Tomás Mac Síomóin, From One Bright Island Flown: Irish Rebels, Exiles, and Martyrs in Latin America (Nuascéalta, 2022; €9.10 / £7.30). Available on line.
The defeat of the Gaelic Irish, supported by Spanish forces, at the Battle of Kinsale in 1602 was the final blow in the English conquest of Ireland and a watershed in Irish history.
Following this defeat, a great number of the aristocratic and military leaders fled the country as the only alternative to submitting to criminalisation by the coloniser. This brought with it the rapid decline of traditional Irish society and culture, eventually leading to the near-destruction of the Irish language.
The majority of those who emigrated went to Catholic countries, above all France and Spain, though they also went to other European countries, such as Austro-Hungary, to serve in their armies and become military and administrative advisers. The great lament “Caoineadh Airt Uí Laoghaire” tells of the return of one such officer to Ireland, defying the British authorities and paying the ultimate price.
Tomás Mac Síomóin (who died in February), one of the foremost Irish-language writers and activists, had just published a book on the Wild Geese, as these emigrants are known. However, this is a book with a particular focus: on the men who went, via France and Spain, to Latin America and became Latino heroes in their own right.
Typically, they went first to Spain to study, work, or join distinct military units in the Spanish army, commanded by their own officers. Some travelled on to Spanish colonial countries in South America, in such roles as administrators, business people, or military men.
Frequently the men integrated and settled in their new homeland, indeed becoming involved in the fight for independence in those countries. A number became so famous that their names are known to this day. These are the stories Tomás Mac Síomóin tells in what he describes as an incomplete compendium. Nevertheless it is a start and an encouragement to future researchers to look further into the lives of those in the Irish-Latin American hall of fame.
Mac Síomóin introduces the reader to six of these colourful lives.
Liam Lamport was born in Wexford in 1615, later became Guillén de Lampart in Mexico, and ended up, intriguingly, as the inspiration behind “Zorro,” the fox. He is the only non-Mexican represented by a statue at the Ángel de la Independencia monument in Mexico City.
Alejandro O’Reilly too has left a mark in present-day Latin America: a street in Havana, Cuba, named after him.
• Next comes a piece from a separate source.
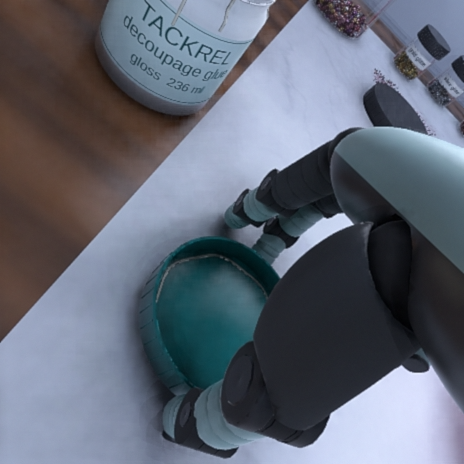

Born in Moylough, Co. Galway, in 1722, he fled with his family from the notorious Penal Laws and was taken to Spain as a child. A military man, he was sent to Cuba by the Spanish Crown in 1763 and from there continued his service to the Spanish monarch in Puerto Rico and Louisiana and back to Cuba and then Spain. Many other Irishmen are memorialised alongside him in this chapter.
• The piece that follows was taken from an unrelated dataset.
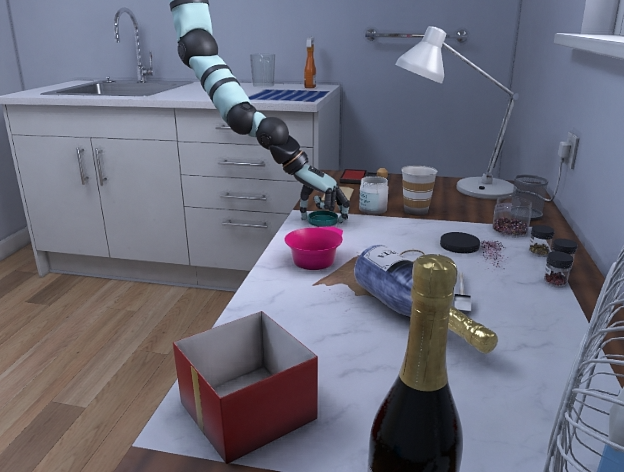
Camila O’Gorman, on the other hand, was born in Argentina. She suffered the same Catholic prejudice against women and those who opposed Catholic values, as so many women have done in Ireland. Aged twenty, and eight months pregnant by her lover, Father Uladislao Gutiérrez, she was hounded and betrayed and suffered the death penalty for living outside the iron rule.
The next chapter explores the story of a group hero (as did some of the early ones), the St Patrick’s Battalion. Their deeds for Mexican independence are commemorated on a plaque at the San Jacinto Plaza in the district of San Ángel in Mexico City: “In memory of the Irish soldiers of the heroic St Patrick’s Battalion, martyrs who gave their lives to the Mexican cause in the United States’ unjust invasion of 1847.”
The chapter on Eduardo Bulfin acquaints the reader with the background to the largest Irish emigrant population outside the English-speaking world, in Argentina, which of course includes the family that brought forth Che Guevara. In this chapter, however, Mac Síomóin describes a family that returned to Ireland only to take part in the 1916 Rising. Both children of the family were actively involved in the Irish struggle for freedom: Eduardo, a Republican activist, and Catalina, secretary to the Irish revolutionary Austin Stack.
This small collection of outstanding Irish people with a Latin American connection concludes with the story of Rodolfo Walsh, another Argentine-Irishman, who saved the Cuban revolution. Rodolfo was a founder of Prensa Latina, the Cuban state news agency in Havana. He famously cracked the code that revealed the CIA’s intentions leading up to the Bay of Pigs. Consequently, Fidel Castro was able to defeat this assault on Cuban sovereignty.
Mac Síomóin points out that the book can only open a window on a fascinating connection between Ireland and Latin America. Many more stories await their telling, among them those of Daniel Florence O’Leary, aide-de-camp and chronicler of Simón Bolívar; William Browne, father of the Argentine navy; and Bernardo O’Higgins, Liberator of Chile. Ireland’s loss of its Wild Geese was the Hispanic world’s gain.
Karen Dietrich’s beautiful illustrations complete the book’s purpose of reimagining the lives of those who took their sense of rebellion to the new continent.